Он дарит Лене конфету «Мишка косолапый», пишет на листочке адрес и просит ее забежать в гости, если она будет в Челябинске. Дочь Букреева — ровесница Лены.

Прежде чем покинуть междугородную, он заявляет о своем восхищении новым поколением молодежи («Мы были менее развитыми и философски подкованными»), кладет за оконце другого «Мишку» и стискивает мой локоть.

Появляется лейтенант. Шинель его пахнет холодом; на прядке под козырьком иней; взгляд печальный.

Лена извещает лейтенанта, что ему повезло: еще час назад не было слышимости. Наверно, подул ветер.

Потом она спрашивает «девочек», почему до сих пор нет Москвы, и умоляет вызвать срочно Свердловск.

Я отхожу к широкому чистому окну. Булыжник накатан до стеклянного блеска. Наискосок от меня кладут правое крыло горно-металлургического института. Кирпич краснеет в руках каменщика. Прямо — пустырь, дальше — одноэтажный поселок, а еще дальше, на холме, телевизионная мачта. А на горизонте белые, в извивах грифельных долин Уральские горы. И опять чудится: никогда не была так близка сердцу эта земля. Либо я сильно соскучился о ней, либо с годами бережней, зорче воспринимаешь все то, чем живет она и что создается на ней.

Лейтенант, волнуясь и становясь угрюмей, бродит от кабин до стены, пышущей теплом парового отопления.

Лена тревожно привстает со стула — следит за офицером. Потом подзывает к оконцу. Она не может выбрать, куда поступить: в техникум связи или физкультурный, — и спрашивает совета у лейтенанта. Он за техникум связи и объясняет почему.

Девушка поддакивает. Правильно, резонно, она склонялась к этому решению и теперь окончательно укрепляется в нем. После, не дав офицеру отойти от оконца, с места в карьер начинает рассказывать, как вчера была на примерке и напугала фурункулом (он на спине) швею. Швея роняла метр и даже заикалась.

Фурункул наверняка был выдуман, зато лейтенант расправил плечи, и что-то бодрое появилось в его походке.

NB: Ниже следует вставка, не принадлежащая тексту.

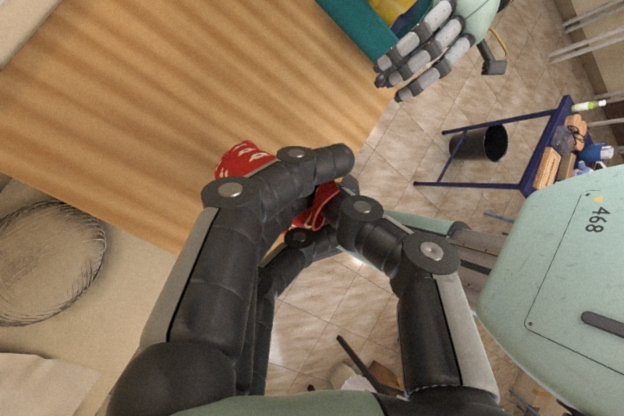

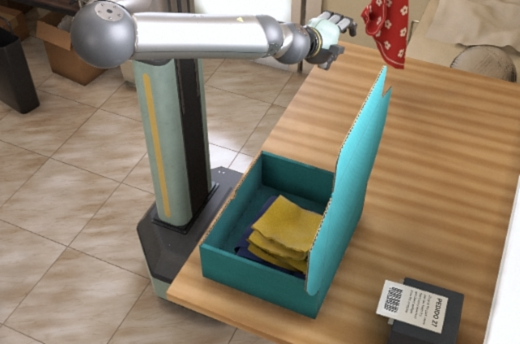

Когда он выскочил из помещения, так и не убедив свердловчанку Наташу приехать сюда (она твердила, что жизнь у них не получится: слишком он не уравновешен), Лена тотчас вызвала Наташу к телефону и долго доказывала, что у товарища лейтенанта золотой характер и что нельзя не верить тем, кто в нас души не чает.

Лену прерывали, но она вскрикивала: «Девочки, тут судьба решается», — и ее не разъединили до тех пор, пока она не попросила сама.

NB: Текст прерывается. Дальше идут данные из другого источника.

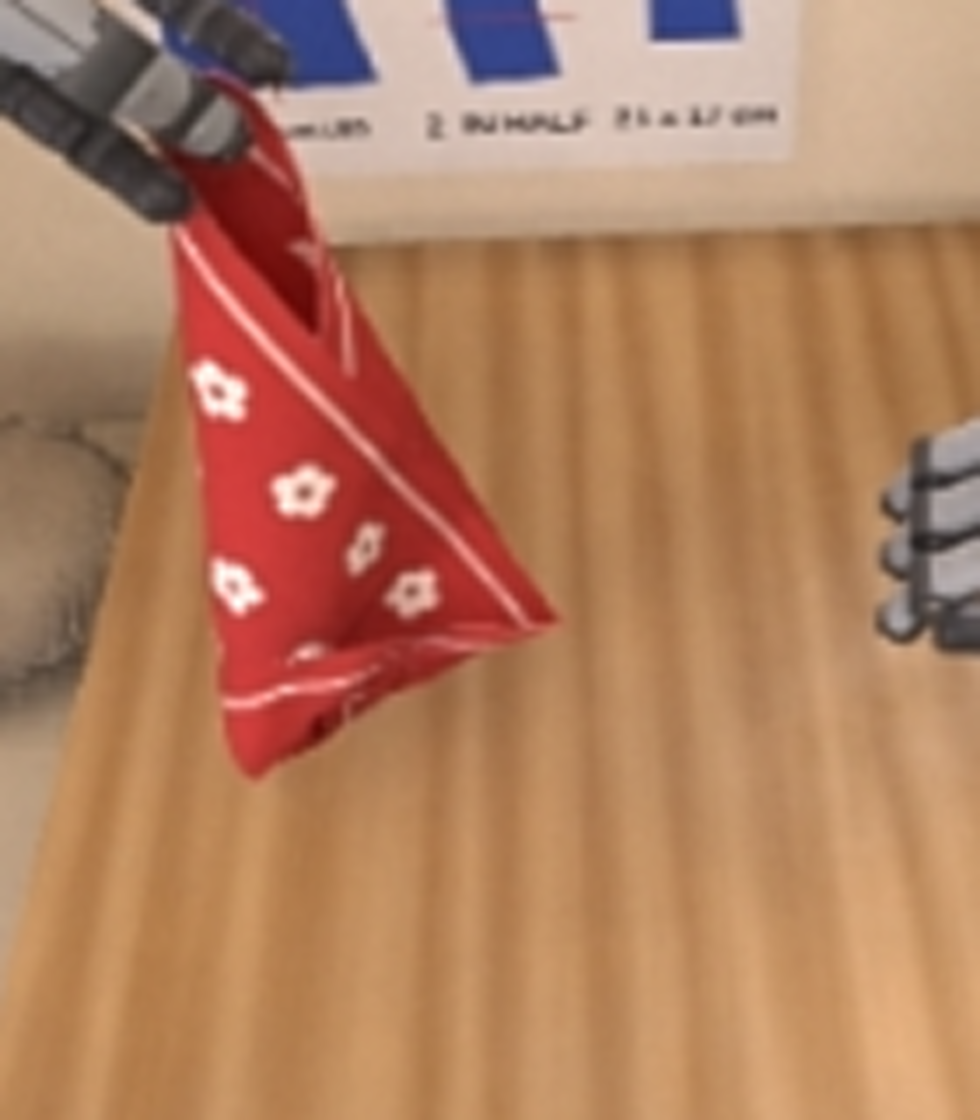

Спрашивать, чем закончился разговор, я не стал. Определил это по глазам Лены. Они хмурились.

В коммутаторе щелкнуло, темный стеклянный ромб кабины озарился изнутри. Дали Москву. Пришлось кричать и напряженно ловить то, что кричали из Москвы.

Когда я закрывал дверь переговорного пункта, то услышал хрипловатый от волнения голос Лены:

— Позовите, пожалуйста, больного Карагодина, того, который упал с двадцати метров.

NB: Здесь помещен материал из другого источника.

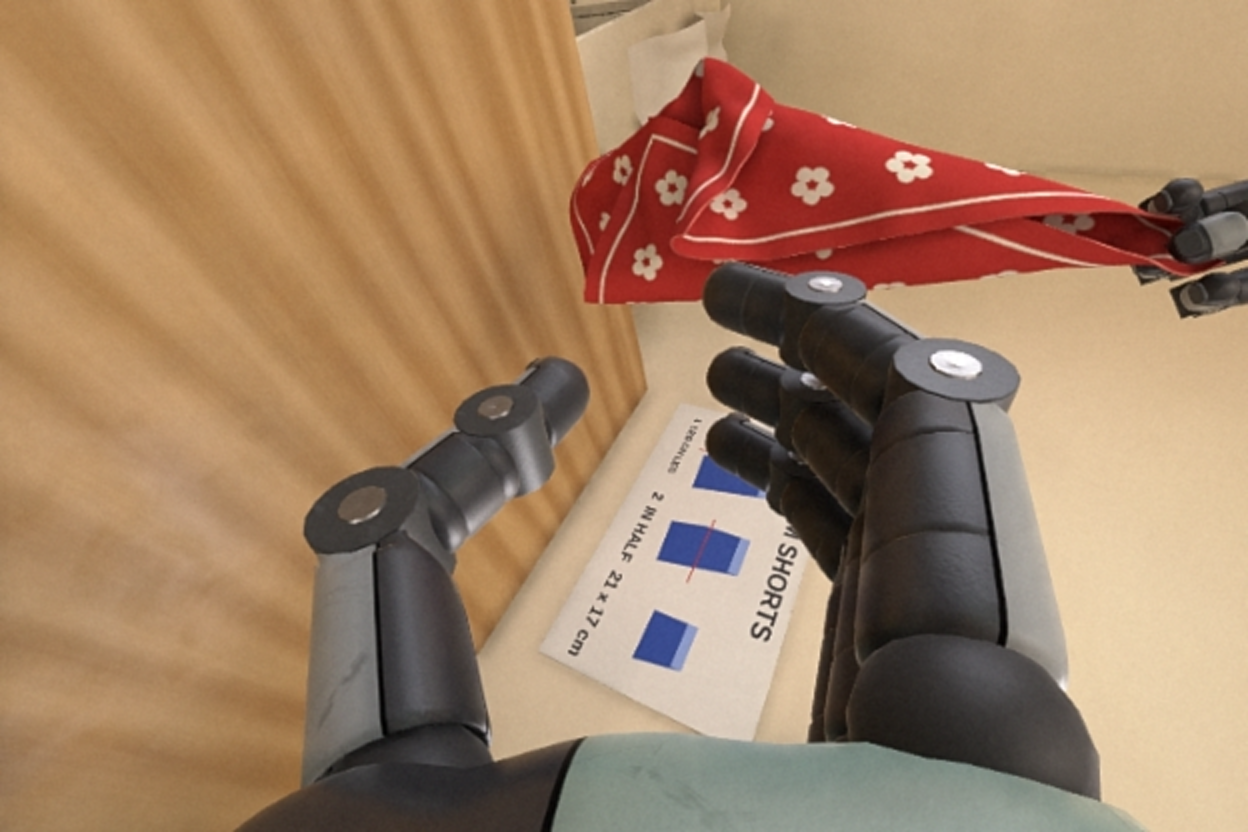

По мостовой, издавая бурлящий гул, приближались «ЯАЗы». Эх, черт побери, не вовремя они! Я распахнул дверь пошире. Машины проехали. Безмолвие. Неужели не захотели позвать парня? Нет, позвали. Из трубки донесся рокоток мужского голоса. Что это?

Лязгнул металл о металл. Ну да, так и есть: повесила трубку, коза. И стоит сейчас монтажник Даня на другом конце города полный смятения и недоумения, а в ухо ему бьются короткие гудки.

В воздухе летят хлопья мерцающего куржака. К полудню его, наверно, стряхнет со всех телефонных проводов России, и слышимость снова будет превосходная.

Я шагаю и думаю о куржаке в отношениях людей.

Куржак — это ведь часто ненадолго и редко гибельно, потому что на него есть ветер больших чувств и солнце прочной человеческой натуры.


1960 г.

ЧИБИС

Попутный грузовик, на котором приехал Манаков, вырвал из дороги клубы рыжеватой пыли.

Солнце уже окунулось за горизонт, но воздух еще не потемнел, далее не принял свинцового тона. В нежной вечерней тишине он был на удивление прозрачен: каждый предмет точно вырезан и показан сквозь увеличительное стекло.

Манаков набросил на одно плечо рюкзак, на другое тульскую бескурковую двустволку и направился к деревне Клюквинке, что лежала неподалеку от большака в узкой ложбине.

Он любил это крошечное селеньице, окруженное гривами ракитников, березовыми колками и ртутными крапинами озер. Три года назад, бороздя округу охотничьими лыжами, подбитыми конской шкурой, он набрел на Клюквинку и с тех пор нередко бывал здесь. К нему привыкли, встречали, как своего человека — ласково и радушно.